Metafora di una condizione in cui la componente oscura, distruttiva di sé non lascia scampo, Stella ha l'impressione di essere viva solo quando segue la sua vocazione mortifera; neppure l'essere madre, come per Emma, è sufficiente a mettere un freno all'incantesimo.
L'esordio vorticoso travolge il sonnolento tran tran quotidiano di una tranquilla famigliola che ha appena traslocato a seguito di un incarico, che si prospetta brillante, del marito. L'incontro, la curiosità, il turbamento, il ballo, l'eccitazione senza freni, la fuga dell'amante, la scoperta. E qui si chiarisce che il rapimento amoroso per il pazzo assassino non è stato che un tentativo di negoziazione con la morte che lei si porta dentro, non aiutata da un marito distratto dal lavoro, invischiato in un legame con una madre dilagante (di un padre non c'è traccia), mentre per lei non c'è famiglia alle spalle: è come una creatura sospesa nel vuoto, senza radici, senza legami, senza amici, senza. Non può che essere votata alla morte.

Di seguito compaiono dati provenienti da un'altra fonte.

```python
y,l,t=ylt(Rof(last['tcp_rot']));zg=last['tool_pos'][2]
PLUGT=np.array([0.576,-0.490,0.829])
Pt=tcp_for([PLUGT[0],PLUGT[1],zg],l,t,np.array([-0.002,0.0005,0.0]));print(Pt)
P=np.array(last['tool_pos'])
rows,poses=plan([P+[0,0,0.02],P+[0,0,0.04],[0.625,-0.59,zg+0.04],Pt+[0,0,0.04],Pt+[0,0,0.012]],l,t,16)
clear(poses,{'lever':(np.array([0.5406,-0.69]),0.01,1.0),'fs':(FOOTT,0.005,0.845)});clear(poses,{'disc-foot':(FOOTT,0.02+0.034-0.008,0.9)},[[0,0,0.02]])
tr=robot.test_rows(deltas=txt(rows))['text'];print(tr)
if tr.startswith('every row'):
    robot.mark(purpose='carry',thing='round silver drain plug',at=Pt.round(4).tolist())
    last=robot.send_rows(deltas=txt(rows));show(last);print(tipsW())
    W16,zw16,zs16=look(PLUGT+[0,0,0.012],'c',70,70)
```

E come Emma morirà, non ad opera dell'assassino amante, ma del suo assassino interno.
Eppure quando Edgar, così si chiamava lui, era arrivato sul punto di ucciderla, Stella era fuggita, attivando quel minimo di risorse vitali di cui disponeva. Ma solo per imbattersi definitivamente nella sua disperazione fino ad assistere, incapace di un gesto per salvarlo, alla morte del figlio.
Ora finalmente verrà curata, ma da chi? Dall'io narrante, che si autodefinisce amico e si rivela invece, via via, un crudele osservatore-entomologo che infilza i suoi pazienti con gli spilli della sua curiosità indifferente.
Il marito di Emma è un medico che non vede e non sa curare la disperazione di chi gli sta accanto; qui marito e narratore-osservatore sono due psichiatri rinchiusi nella loro scienza che sembra più che altro una fortezza da cui sparare proiettivamente le proprie parti deboli malate matte sugli altri per sentirsene al sicuro.
Come dire che la scienza e la chimica da sole non possono salvare dal dominio della morte stabilito nell'assenza di consapevolezza, di cure, di amore, di sollecitudine."